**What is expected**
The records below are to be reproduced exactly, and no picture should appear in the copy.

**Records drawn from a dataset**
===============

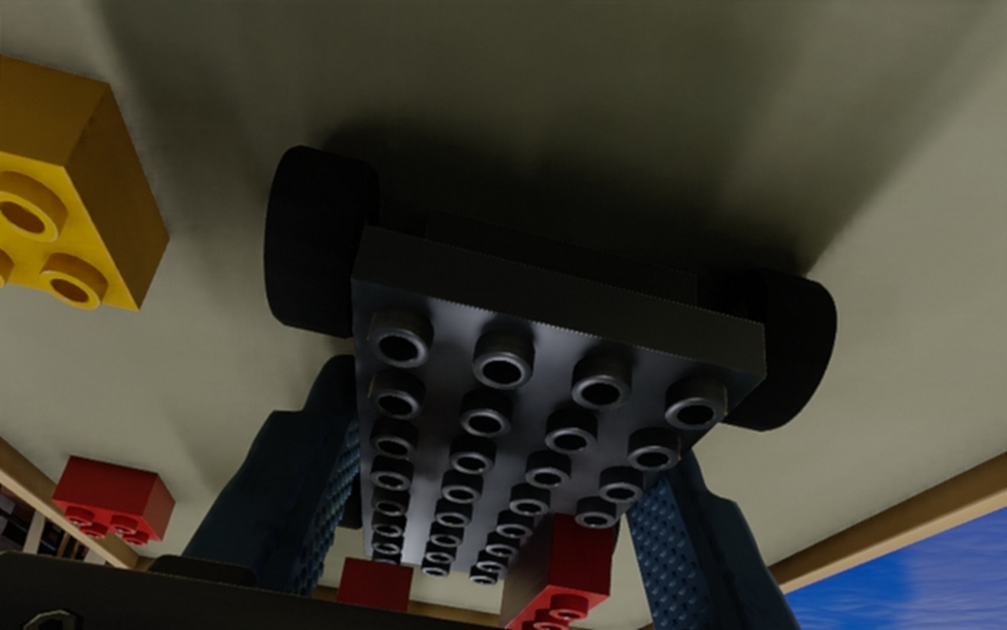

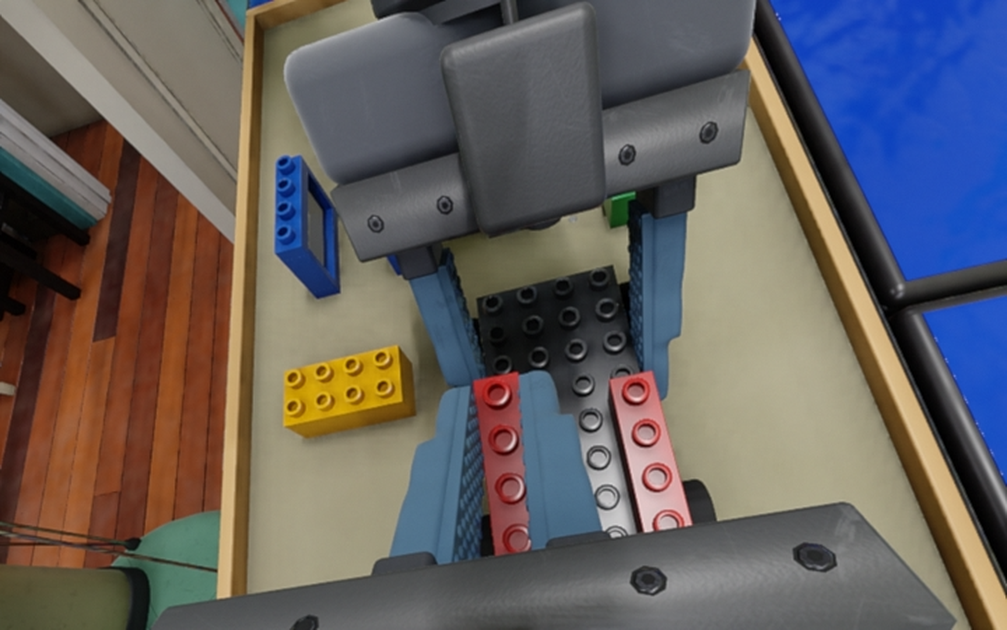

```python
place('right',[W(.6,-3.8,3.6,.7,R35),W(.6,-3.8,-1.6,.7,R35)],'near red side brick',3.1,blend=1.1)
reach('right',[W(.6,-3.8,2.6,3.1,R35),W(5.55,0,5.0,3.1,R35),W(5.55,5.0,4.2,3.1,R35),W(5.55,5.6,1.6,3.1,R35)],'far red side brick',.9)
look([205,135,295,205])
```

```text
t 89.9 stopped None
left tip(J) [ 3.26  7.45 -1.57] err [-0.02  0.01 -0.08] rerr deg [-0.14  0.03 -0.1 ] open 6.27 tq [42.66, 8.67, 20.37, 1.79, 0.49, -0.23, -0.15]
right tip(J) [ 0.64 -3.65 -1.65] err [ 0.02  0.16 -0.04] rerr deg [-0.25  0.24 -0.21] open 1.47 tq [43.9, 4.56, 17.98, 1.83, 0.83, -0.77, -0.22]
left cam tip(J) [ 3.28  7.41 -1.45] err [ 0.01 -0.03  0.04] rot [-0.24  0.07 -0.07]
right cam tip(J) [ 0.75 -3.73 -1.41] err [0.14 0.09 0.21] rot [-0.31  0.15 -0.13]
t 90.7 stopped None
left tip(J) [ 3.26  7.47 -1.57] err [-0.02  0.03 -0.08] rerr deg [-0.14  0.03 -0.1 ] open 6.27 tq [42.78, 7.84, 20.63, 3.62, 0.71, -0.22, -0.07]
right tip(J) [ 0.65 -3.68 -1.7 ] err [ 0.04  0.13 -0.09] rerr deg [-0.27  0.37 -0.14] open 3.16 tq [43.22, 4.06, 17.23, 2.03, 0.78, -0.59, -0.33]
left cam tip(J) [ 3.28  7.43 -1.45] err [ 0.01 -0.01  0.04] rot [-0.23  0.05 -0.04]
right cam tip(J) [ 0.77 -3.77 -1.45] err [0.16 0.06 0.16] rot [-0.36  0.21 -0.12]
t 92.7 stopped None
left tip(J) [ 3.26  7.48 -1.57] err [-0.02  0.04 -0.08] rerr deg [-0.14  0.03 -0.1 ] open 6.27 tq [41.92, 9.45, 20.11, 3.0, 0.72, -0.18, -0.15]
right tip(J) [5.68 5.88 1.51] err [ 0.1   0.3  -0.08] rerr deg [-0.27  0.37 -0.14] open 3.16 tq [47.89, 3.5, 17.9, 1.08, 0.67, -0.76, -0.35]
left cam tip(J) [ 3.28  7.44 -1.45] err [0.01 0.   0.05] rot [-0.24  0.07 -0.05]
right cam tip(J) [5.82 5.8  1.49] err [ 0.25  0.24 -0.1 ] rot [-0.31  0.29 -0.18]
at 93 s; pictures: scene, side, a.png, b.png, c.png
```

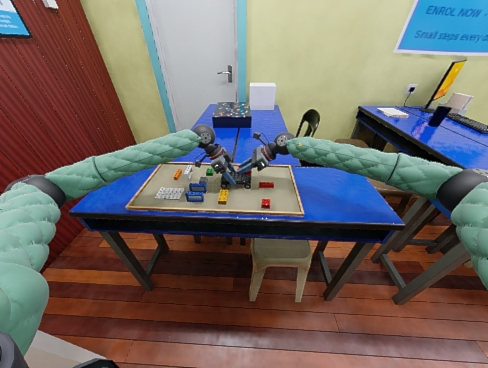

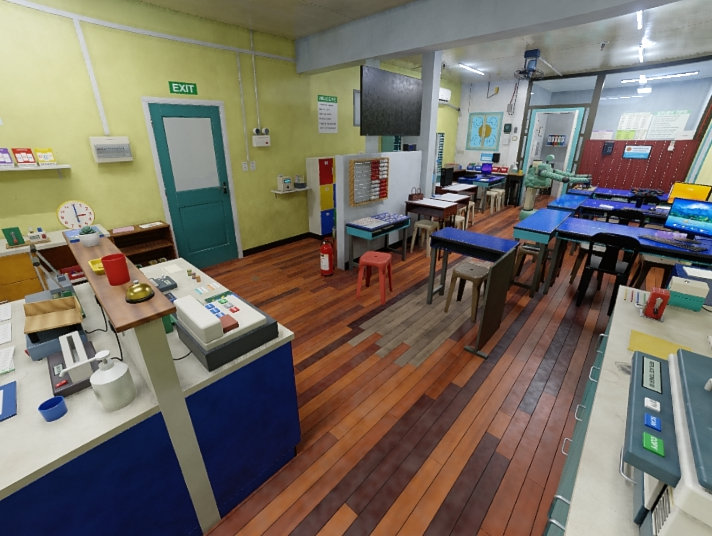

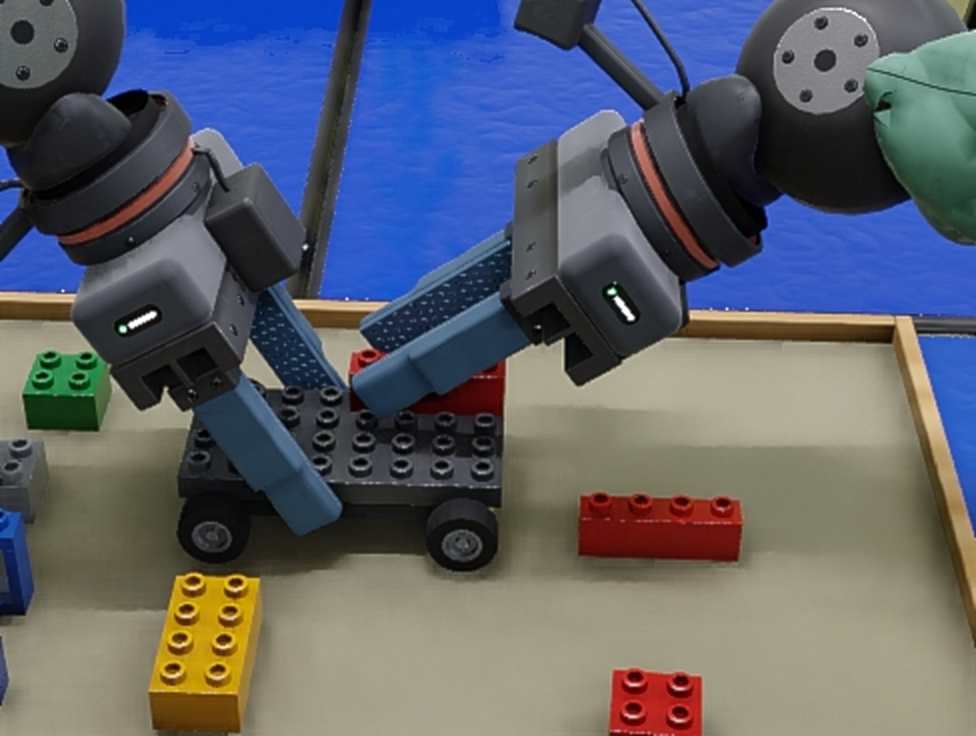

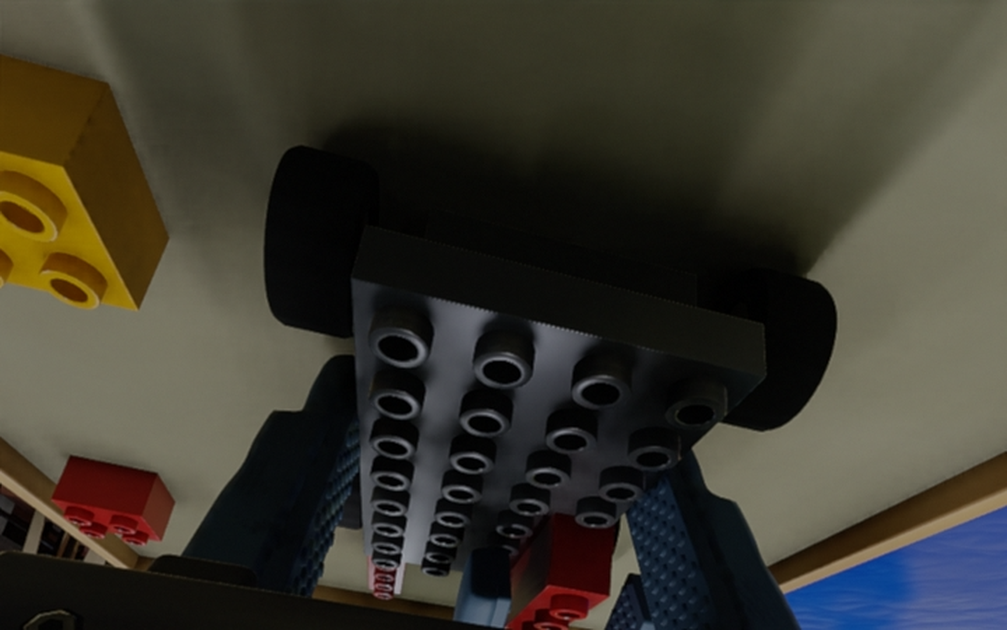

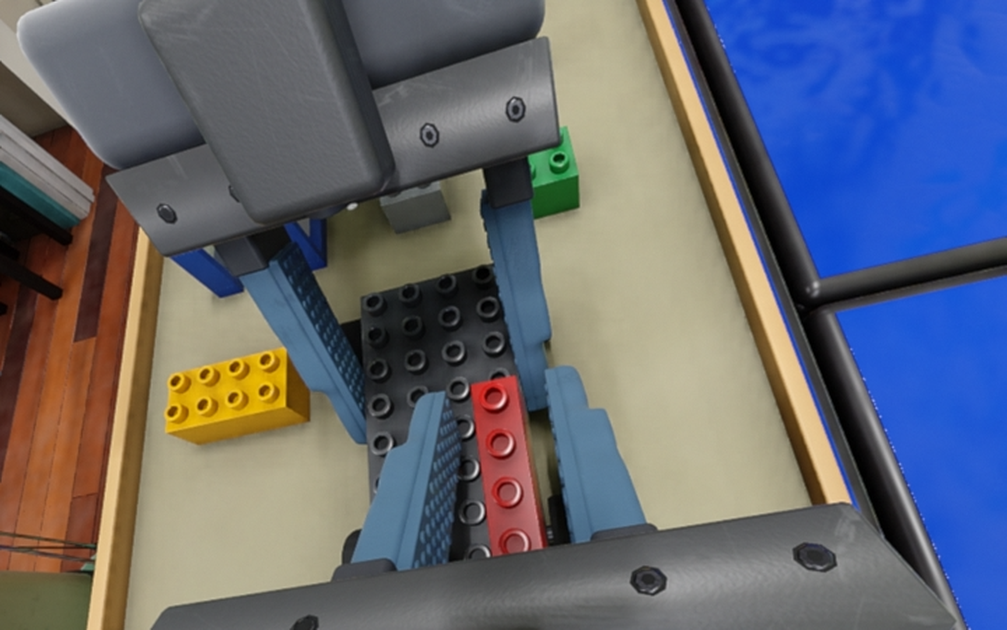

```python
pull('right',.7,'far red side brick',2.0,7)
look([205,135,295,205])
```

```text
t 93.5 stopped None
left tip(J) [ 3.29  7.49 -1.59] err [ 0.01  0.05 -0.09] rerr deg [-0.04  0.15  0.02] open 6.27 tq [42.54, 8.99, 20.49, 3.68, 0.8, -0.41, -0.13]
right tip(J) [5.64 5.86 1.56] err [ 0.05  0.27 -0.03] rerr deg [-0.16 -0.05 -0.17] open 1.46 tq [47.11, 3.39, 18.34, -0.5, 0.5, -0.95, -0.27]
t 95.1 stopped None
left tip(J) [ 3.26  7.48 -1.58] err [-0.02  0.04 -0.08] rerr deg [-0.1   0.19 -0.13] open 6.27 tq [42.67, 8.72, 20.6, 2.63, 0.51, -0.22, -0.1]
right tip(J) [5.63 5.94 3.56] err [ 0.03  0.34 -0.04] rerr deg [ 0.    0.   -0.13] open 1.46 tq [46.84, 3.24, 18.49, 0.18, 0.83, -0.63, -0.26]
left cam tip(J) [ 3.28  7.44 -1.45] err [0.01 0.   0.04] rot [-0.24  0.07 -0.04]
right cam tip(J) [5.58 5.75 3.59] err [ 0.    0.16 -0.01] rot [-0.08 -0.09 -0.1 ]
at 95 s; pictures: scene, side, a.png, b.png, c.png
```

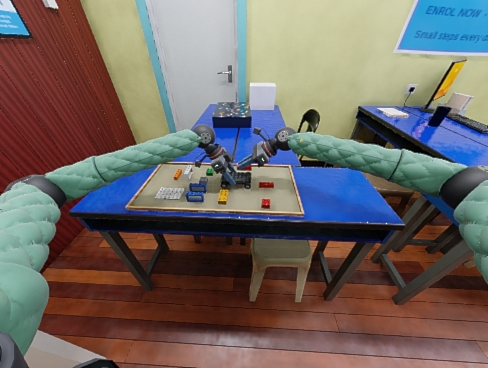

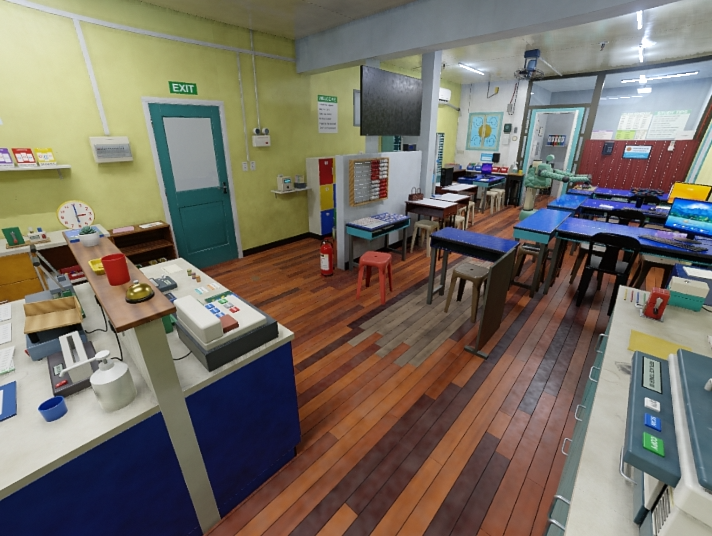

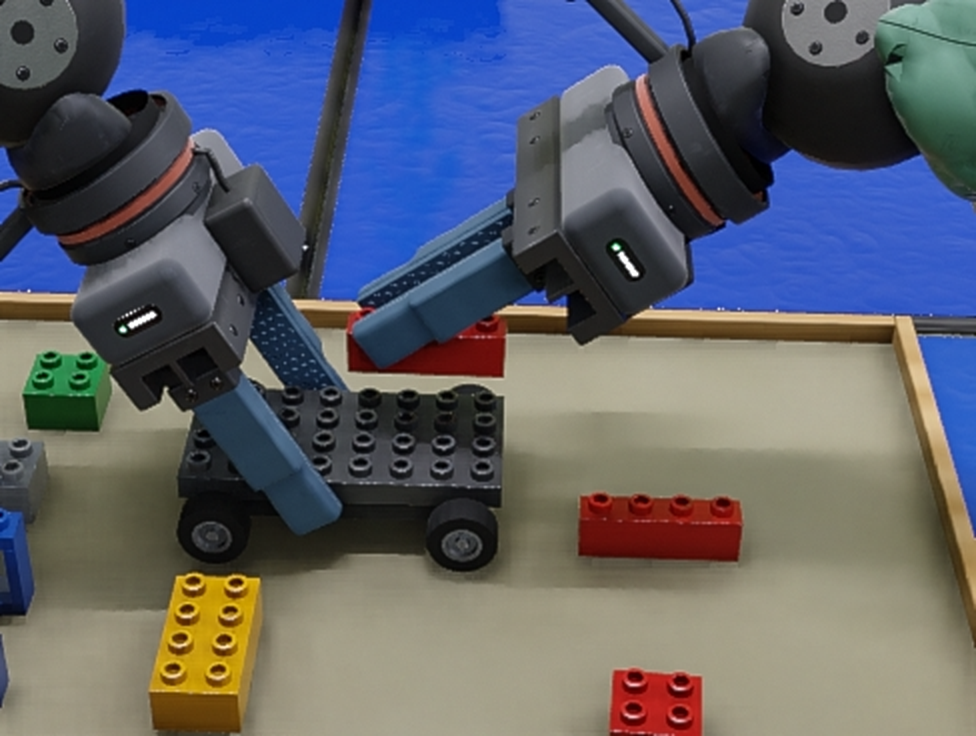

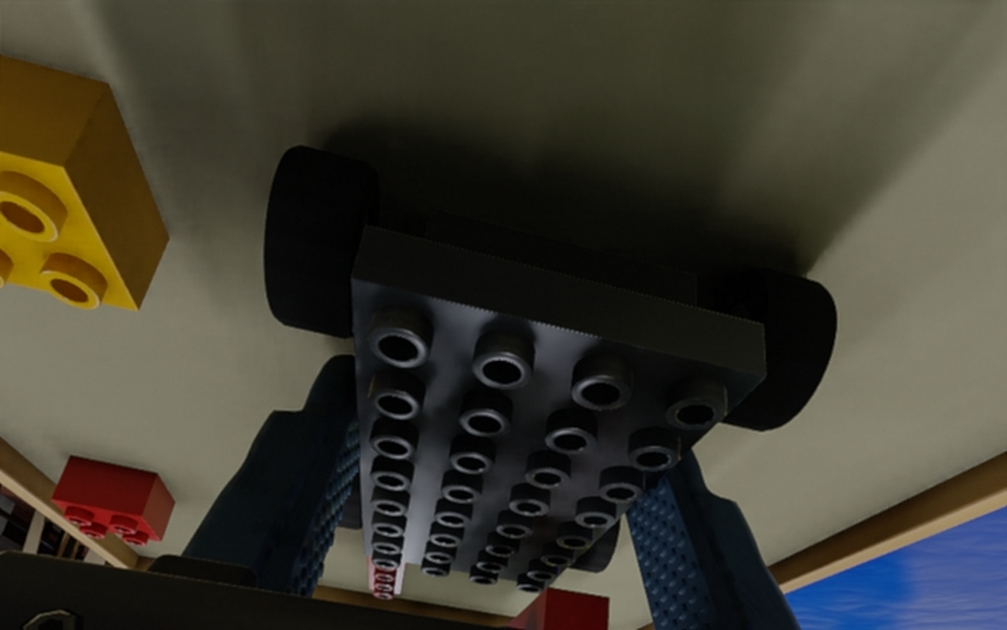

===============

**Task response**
```python
place('right',[W(.6,-3.8,3.6,.7,R35),W(.6,-3.8,-1.6,.7,R35)],'near red side brick',3.1,blend=1.1)
reach('right',[W(.6,-3.8,2.6,3.1,R35),W(5.55,0,5.0,3.1,R35),W(5.55,5.0,4.2,3.1,R35),W(5.55,5.6,1.6,3.1,R35)],'far red side brick',.9)
look([205,135,295,205])
```

```text
t 89.9 stopped None
left tip(J) [ 3.26  7.45 -1.57] err [-0.02  0.01 -0.08] rerr deg [-0.14  0.03 -0.1 ] open 6.27 tq [42.66, 8.67, 20.37, 1.79, 0.49, -0.23, -0.15]
right tip(J) [ 0.64 -3.65 -1.65] err [ 0.02  0.16 -0.04] rerr deg [-0.25  0.24 -0.21] open 1.47 tq [43.9, 4.56, 17.98, 1.83, 0.83, -0.77, -0.22]
left cam tip(J) [ 3.28  7.41 -1.45] err [ 0.01 -0.03  0.04] rot [-0.24  0.07 -0.07]
right cam tip(J) [ 0.75 -3.73 -1.41] err [0.14 0.09 0.21] rot [-0.31  0.15 -0.13]
t 90.7 stopped None
left tip(J) [ 3.26  7.47 -1.57] err [-0.02  0.03 -0.08] rerr deg [-0.14  0.03 -0.1 ] open 6.27 tq [42.78, 7.84, 20.63, 3.62, 0.71, -0.22, -0.07]
right tip(J) [ 0.65 -3.68 -1.7 ] err [ 0.04  0.13 -0.09] rerr deg [-0.27  0.37 -0.14] open 3.16 tq [43.22, 4.06, 17.23, 2.03, 0.78, -0.59, -0.33]
left cam tip(J) [ 3.28  7.43 -1.45] err [ 0.01 -0.01  0.04] rot [-0.23  0.05 -0.04]
right cam tip(J) [ 0.77 -3.77 -1.45] err [0.16 0.06 0.16] rot [-0.36  0.21 -0.12]
t 92.7 stopped None
left tip(J) [ 3.26  7.48 -1.57] err [-0.02  0.04 -0.08] rerr deg [-0.14  0.03 -0.1 ] open 6.27 tq [41.92, 9.45, 20.11, 3.0, 0.72, -0.18, -0.15]
right tip(J) [5.68 5.88 1.51] err [ 0.1   0.3  -0.08] rerr deg [-0.27  0.37 -0.14] open 3.16 tq [47.89, 3.5, 17.9, 1.08, 0.67, -0.76, -0.35]
left cam tip(J) [ 3.28  7.44 -1.45] err [0.01 0.   0.05] rot [-0.24  0.07 -0.05]
right cam tip(J) [5.82 5.8  1.49] err [ 0.25  0.24 -0.1 ] rot [-0.31  0.29 -0.18]
at 93 s; pictures: scene, side, a.png, b.png, c.png
```






```python
pull('right',.7,'far red side brick',2.0,7)
look([205,135,295,205])
```

```text
t 93.5 stopped None
left tip(J) [ 3.29  7.49 -1.59] err [ 0.01  0.05 -0.09] rerr deg [-0.04  0.15  0.02] open 6.27 tq [42.54, 8.99, 20.49, 3.68, 0.8, -0.41, -0.13]
right tip(J) [5.64 5.86 1.56] err [ 0.05  0.27 -0.03] rerr deg [-0.16 -0.05 -0.17] open 1.46 tq [47.11, 3.39, 18.34, -0.5, 0.5, -0.95, -0.27]
t 95.1 stopped None
left tip(J) [ 3.26  7.48 -1.58] err [-0.02  0.04 -0.08] rerr deg [-0.1   0.19 -0.13] open 6.27 tq [42.67, 8.72, 20.6, 2.63, 0.51, -0.22, -0.1]
right tip(J) [5.63 5.94 3.56] err [ 0.03  0.34 -0.04] rerr deg [ 0.    0.   -0.13] open 1.46 tq [46.84, 3.24, 18.49, 0.18, 0.83, -0.63, -0.26]
left cam tip(J) [ 3.28  7.44 -1.45] err [0.01 0.   0.04] rot [-0.24  0.07 -0.04]
right cam tip(J) [5.58 5.75 3.59] err [ 0.    0.16 -0.01] rot [-0.08 -0.09 -0.1 ]
at 95 s; pictures: scene, side, a.png, b.png, c.png
```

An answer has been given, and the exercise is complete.